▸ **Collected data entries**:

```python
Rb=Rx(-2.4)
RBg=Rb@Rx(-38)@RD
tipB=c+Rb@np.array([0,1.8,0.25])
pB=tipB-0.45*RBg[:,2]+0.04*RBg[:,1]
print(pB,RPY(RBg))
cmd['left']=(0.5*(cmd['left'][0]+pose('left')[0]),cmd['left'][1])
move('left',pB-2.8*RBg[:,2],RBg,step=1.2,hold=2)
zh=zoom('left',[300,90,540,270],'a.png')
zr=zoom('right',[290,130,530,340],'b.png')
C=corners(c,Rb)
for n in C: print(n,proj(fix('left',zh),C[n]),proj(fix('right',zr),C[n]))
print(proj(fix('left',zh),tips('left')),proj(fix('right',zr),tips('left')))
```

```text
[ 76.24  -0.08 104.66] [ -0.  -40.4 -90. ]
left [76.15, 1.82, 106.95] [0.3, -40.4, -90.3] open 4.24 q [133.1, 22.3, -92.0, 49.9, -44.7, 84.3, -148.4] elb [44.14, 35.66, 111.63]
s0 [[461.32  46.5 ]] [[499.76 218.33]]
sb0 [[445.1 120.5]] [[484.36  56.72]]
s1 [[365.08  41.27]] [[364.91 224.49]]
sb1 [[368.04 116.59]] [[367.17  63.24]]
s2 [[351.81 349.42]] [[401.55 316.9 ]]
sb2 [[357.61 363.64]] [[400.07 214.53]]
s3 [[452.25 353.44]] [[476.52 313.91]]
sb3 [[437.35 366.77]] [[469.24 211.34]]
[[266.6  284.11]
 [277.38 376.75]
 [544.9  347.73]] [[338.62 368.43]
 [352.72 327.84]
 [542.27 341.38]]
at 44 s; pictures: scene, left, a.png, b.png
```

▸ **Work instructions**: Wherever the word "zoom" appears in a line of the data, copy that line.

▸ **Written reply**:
zh=zoom('left',[300,90,540,270],'a.png')
zr=zoom('right',[290,130,530,340],'b.png')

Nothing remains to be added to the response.